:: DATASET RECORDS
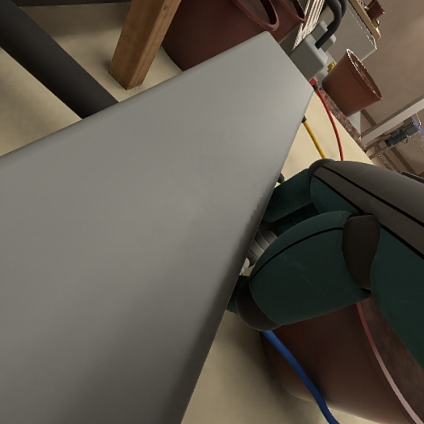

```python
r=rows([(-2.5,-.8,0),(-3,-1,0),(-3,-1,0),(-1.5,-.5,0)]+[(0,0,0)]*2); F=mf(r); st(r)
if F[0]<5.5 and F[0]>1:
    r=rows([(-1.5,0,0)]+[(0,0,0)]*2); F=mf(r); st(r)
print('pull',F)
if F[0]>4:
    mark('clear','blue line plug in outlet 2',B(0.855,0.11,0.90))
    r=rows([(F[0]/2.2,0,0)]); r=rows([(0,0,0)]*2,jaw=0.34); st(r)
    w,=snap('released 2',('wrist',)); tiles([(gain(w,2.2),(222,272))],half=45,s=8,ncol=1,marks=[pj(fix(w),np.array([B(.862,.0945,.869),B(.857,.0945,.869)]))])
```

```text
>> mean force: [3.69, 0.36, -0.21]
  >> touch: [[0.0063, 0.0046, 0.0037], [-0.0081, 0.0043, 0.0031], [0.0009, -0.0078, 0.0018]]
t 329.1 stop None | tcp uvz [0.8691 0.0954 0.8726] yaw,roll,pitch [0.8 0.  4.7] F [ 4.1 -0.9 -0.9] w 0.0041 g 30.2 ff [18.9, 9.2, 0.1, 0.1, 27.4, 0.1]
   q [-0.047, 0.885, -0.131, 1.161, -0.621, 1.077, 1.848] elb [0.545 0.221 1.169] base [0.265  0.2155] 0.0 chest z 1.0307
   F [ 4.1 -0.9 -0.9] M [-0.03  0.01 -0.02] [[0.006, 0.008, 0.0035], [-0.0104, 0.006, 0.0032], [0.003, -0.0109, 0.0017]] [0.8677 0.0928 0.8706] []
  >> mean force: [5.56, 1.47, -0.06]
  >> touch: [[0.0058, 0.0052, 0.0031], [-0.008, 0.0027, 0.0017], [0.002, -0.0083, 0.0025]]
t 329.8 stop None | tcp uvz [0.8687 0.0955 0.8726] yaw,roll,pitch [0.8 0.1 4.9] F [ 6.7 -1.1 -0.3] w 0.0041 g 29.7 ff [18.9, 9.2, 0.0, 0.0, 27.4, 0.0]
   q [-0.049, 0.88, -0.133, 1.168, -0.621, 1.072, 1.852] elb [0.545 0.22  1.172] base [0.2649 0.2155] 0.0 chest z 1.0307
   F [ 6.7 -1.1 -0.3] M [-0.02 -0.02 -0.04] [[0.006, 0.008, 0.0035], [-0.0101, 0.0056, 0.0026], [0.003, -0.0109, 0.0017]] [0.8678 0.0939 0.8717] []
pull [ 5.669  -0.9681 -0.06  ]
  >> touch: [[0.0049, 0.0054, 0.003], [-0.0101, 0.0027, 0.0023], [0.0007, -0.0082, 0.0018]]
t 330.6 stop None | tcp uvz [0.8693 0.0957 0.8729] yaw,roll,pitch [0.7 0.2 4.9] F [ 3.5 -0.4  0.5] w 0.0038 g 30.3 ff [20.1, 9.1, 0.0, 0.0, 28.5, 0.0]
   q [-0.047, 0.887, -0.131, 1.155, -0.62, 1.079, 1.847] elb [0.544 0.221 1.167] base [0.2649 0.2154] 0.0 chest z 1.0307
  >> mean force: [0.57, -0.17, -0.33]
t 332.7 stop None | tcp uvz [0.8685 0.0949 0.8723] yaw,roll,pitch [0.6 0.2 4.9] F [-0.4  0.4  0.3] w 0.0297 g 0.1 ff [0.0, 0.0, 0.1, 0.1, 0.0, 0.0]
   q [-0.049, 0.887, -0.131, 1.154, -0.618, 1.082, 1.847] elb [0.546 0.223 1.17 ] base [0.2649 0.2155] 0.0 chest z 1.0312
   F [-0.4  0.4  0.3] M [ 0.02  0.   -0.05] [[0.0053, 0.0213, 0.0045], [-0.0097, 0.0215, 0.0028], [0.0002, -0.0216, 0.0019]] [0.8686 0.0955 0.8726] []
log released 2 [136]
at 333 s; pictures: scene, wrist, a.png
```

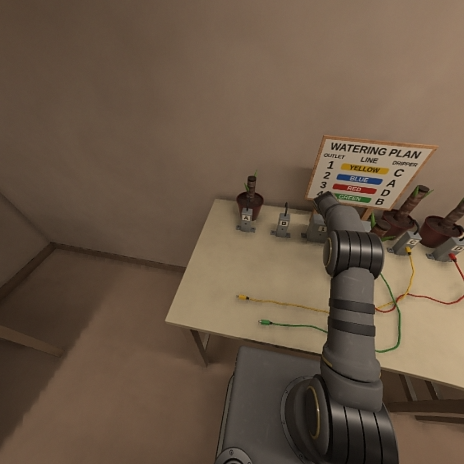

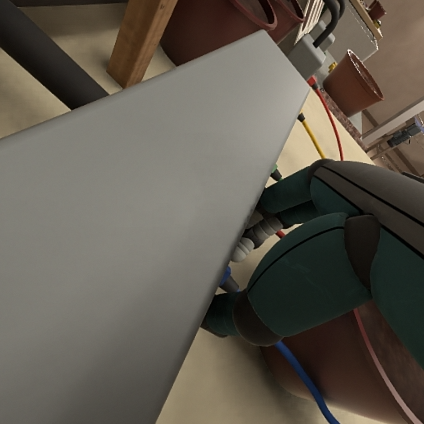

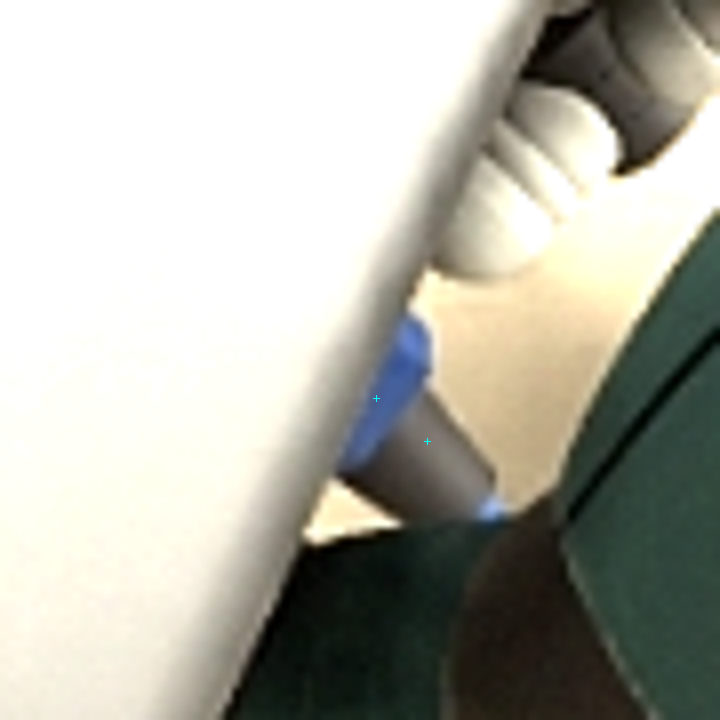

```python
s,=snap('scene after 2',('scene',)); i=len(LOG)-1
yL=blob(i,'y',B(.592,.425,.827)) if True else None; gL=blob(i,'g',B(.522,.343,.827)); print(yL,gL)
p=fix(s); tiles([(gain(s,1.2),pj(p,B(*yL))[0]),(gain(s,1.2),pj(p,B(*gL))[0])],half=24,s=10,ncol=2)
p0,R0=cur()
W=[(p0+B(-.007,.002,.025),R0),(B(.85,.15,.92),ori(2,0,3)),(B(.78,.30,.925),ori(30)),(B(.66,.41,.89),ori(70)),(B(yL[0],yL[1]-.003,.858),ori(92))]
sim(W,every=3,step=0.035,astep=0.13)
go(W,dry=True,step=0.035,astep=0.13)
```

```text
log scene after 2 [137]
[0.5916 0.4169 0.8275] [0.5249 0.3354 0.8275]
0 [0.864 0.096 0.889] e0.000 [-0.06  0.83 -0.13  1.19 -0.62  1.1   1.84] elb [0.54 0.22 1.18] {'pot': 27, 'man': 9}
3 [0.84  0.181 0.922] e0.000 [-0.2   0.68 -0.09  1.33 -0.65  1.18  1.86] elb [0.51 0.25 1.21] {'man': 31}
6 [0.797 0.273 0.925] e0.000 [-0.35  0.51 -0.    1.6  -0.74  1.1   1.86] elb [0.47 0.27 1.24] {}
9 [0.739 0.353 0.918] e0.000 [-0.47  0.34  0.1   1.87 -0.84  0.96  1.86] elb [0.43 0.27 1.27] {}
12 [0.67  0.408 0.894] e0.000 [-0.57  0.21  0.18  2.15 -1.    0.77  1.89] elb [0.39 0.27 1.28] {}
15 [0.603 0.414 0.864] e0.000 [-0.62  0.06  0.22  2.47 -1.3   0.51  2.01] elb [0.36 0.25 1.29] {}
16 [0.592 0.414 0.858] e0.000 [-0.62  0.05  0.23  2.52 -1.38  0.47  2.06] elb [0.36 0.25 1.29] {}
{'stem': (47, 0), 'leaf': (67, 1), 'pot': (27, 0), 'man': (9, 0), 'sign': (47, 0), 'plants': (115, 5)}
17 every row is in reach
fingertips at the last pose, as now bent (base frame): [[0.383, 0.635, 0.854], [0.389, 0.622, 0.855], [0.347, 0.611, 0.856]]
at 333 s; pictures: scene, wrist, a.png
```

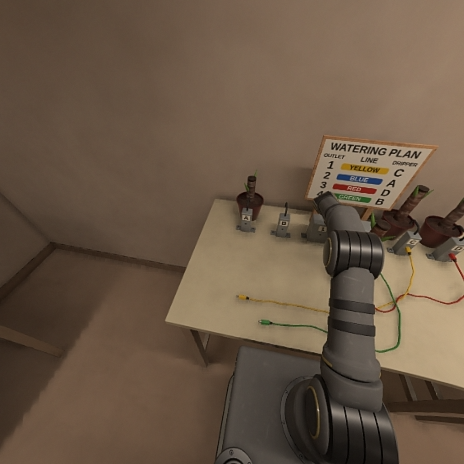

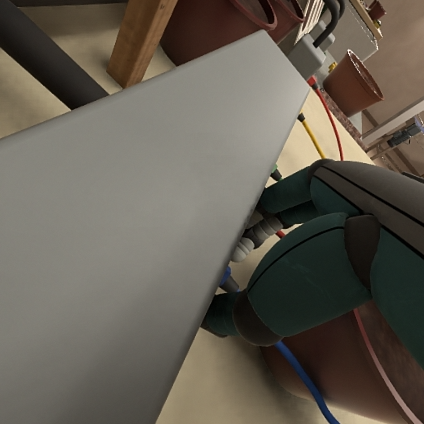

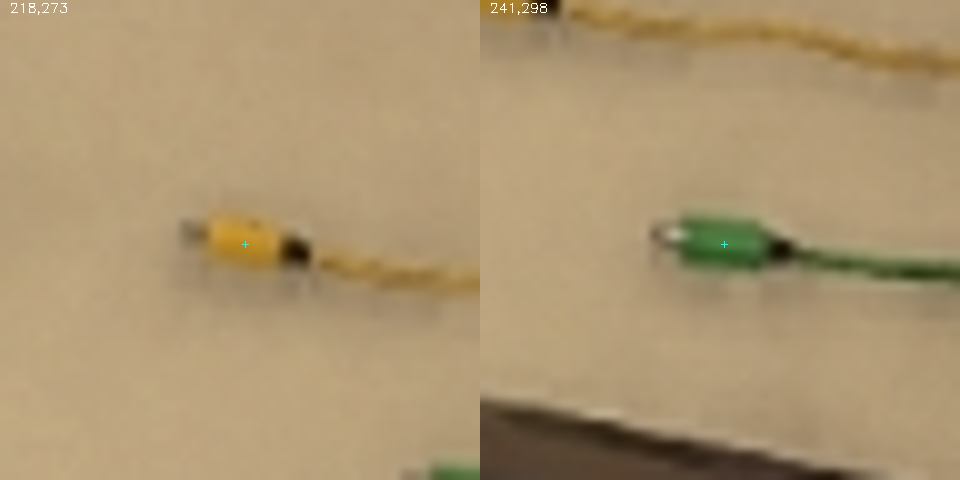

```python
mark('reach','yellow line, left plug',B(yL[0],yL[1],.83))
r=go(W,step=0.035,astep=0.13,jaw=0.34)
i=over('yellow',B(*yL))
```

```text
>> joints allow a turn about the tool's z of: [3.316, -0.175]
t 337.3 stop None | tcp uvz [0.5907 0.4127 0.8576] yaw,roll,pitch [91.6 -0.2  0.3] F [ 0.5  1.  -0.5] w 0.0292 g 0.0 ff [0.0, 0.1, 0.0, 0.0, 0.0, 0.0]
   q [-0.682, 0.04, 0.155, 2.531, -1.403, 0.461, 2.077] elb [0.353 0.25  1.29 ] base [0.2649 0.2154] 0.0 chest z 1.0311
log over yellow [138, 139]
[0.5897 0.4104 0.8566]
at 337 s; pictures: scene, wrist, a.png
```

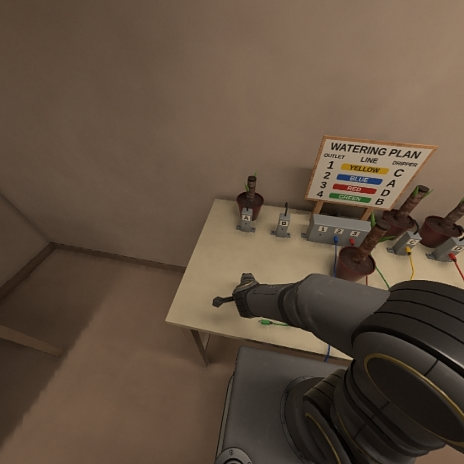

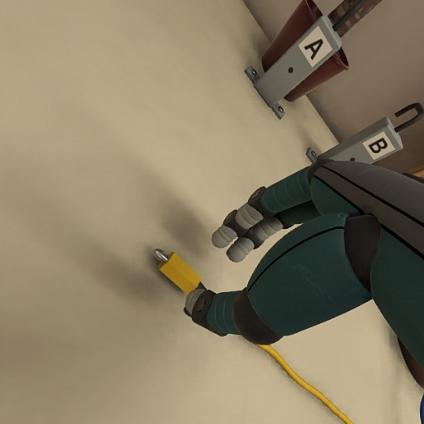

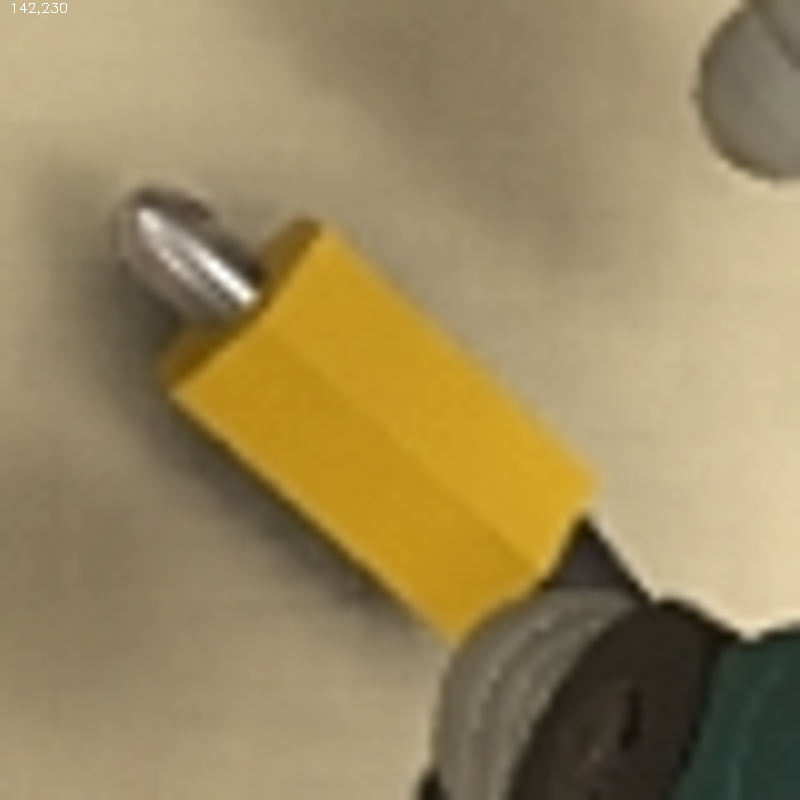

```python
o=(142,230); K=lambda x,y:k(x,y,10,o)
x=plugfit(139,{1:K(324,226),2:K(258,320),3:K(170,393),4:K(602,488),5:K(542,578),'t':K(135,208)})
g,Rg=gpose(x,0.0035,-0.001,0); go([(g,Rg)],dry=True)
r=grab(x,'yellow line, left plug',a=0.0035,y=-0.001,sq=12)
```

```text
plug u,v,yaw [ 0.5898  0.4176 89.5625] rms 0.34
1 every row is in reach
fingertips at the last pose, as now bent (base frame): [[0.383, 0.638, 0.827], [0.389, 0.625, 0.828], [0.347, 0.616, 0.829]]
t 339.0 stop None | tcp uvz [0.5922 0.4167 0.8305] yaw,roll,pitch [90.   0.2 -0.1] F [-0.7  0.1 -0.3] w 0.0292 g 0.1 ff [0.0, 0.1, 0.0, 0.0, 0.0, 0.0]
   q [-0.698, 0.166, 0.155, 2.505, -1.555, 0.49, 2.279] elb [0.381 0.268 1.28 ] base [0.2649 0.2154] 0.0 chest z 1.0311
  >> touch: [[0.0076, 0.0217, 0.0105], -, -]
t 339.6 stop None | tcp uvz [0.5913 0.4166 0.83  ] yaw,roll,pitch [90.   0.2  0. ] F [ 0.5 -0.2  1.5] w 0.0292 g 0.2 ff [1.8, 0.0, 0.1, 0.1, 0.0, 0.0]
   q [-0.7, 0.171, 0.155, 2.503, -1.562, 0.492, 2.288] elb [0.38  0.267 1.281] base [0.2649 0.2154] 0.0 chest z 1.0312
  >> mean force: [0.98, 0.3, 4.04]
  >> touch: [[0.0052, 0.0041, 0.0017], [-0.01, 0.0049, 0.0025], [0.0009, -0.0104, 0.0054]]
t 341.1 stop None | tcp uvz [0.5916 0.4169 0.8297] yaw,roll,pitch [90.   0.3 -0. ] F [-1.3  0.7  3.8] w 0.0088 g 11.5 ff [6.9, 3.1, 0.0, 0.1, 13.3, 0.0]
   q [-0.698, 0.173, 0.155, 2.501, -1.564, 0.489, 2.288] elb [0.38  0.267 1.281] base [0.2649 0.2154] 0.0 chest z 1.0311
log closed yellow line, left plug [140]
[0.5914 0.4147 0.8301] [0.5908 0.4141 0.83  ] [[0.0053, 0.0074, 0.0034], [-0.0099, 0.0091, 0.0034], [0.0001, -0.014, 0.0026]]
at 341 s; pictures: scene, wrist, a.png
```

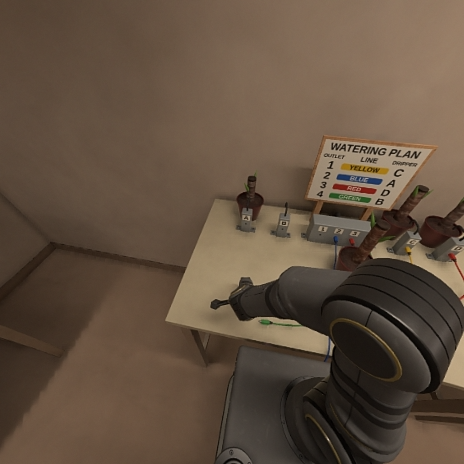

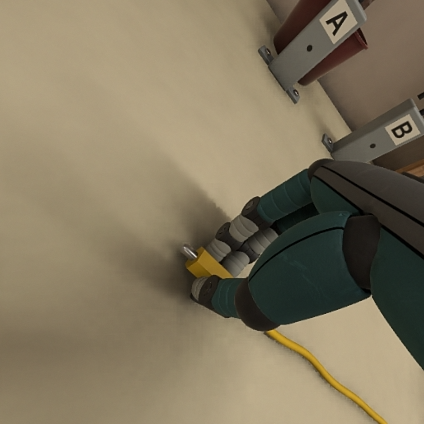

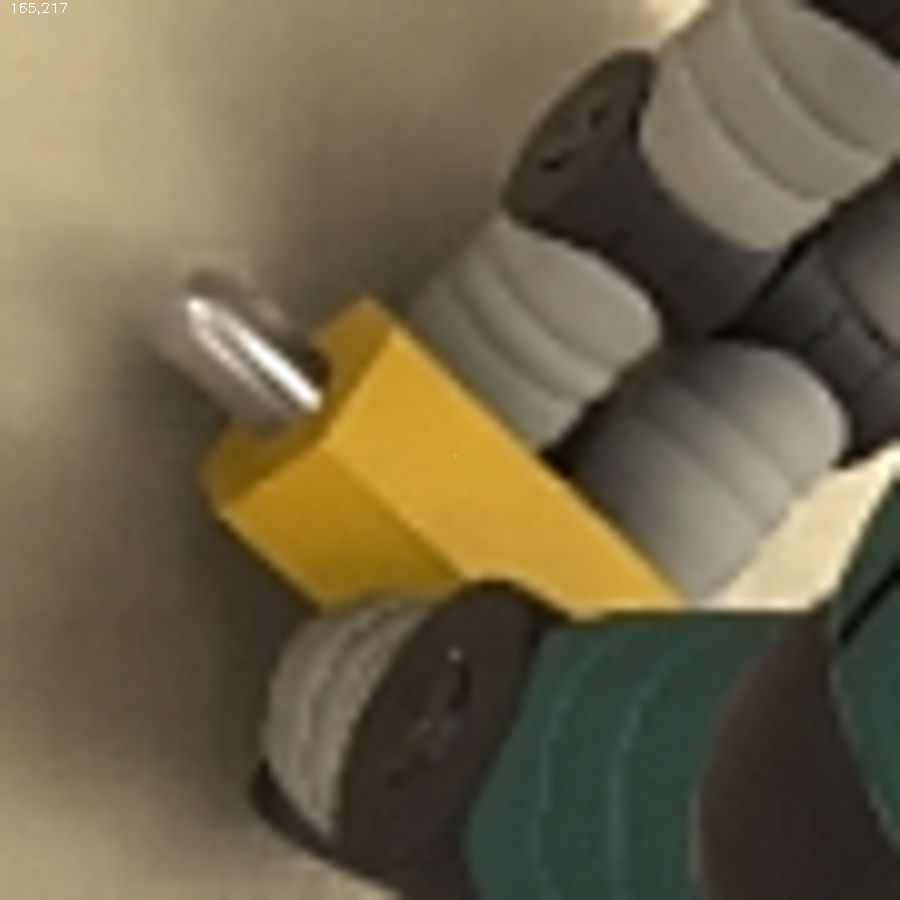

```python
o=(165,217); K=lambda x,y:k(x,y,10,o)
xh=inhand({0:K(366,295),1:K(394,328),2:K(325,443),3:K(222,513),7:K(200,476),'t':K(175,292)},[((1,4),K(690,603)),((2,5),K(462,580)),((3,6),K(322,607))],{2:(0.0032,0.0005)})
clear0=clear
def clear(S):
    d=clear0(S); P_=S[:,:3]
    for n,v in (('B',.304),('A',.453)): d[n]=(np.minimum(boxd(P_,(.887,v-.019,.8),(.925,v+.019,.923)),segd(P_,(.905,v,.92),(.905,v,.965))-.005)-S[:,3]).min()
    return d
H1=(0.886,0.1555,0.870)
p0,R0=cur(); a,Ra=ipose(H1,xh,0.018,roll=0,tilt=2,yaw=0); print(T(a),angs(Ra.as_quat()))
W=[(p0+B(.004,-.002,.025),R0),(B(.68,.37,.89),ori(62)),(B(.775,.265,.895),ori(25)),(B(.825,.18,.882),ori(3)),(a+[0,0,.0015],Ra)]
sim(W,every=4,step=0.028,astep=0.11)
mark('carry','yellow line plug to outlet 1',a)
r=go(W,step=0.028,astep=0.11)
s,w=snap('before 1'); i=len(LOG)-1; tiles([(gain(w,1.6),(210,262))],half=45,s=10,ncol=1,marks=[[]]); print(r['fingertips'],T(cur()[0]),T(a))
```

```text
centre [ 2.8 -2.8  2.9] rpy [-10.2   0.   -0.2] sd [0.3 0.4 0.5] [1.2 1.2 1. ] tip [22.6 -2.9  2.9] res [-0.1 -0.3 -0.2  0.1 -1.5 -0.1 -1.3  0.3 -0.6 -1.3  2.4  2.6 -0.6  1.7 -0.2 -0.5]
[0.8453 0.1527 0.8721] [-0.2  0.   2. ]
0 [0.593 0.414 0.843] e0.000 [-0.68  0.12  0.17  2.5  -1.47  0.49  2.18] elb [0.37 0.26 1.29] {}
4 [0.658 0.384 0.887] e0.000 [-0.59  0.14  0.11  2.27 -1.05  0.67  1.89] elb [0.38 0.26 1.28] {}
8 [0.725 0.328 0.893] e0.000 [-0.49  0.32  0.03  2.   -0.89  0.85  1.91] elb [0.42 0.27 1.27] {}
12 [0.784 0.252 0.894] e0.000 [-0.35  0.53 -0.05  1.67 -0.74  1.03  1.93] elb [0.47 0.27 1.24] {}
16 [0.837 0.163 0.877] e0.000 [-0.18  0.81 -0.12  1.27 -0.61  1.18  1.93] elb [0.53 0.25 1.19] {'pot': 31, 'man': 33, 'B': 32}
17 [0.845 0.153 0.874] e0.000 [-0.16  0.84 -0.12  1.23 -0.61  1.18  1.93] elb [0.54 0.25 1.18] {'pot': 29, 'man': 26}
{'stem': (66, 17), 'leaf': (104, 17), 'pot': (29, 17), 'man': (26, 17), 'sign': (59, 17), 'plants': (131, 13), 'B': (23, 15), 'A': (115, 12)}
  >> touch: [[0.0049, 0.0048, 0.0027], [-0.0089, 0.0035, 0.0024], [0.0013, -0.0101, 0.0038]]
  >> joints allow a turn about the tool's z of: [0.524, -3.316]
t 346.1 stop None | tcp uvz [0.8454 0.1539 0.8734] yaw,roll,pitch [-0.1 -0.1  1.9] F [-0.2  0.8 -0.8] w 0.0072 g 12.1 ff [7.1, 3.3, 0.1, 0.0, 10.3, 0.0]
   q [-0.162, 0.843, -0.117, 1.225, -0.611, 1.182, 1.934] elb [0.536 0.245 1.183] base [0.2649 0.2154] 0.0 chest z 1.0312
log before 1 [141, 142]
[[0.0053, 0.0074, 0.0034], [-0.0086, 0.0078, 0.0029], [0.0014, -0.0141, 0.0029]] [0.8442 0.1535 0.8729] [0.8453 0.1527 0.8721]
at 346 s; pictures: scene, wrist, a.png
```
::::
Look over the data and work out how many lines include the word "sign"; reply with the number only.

2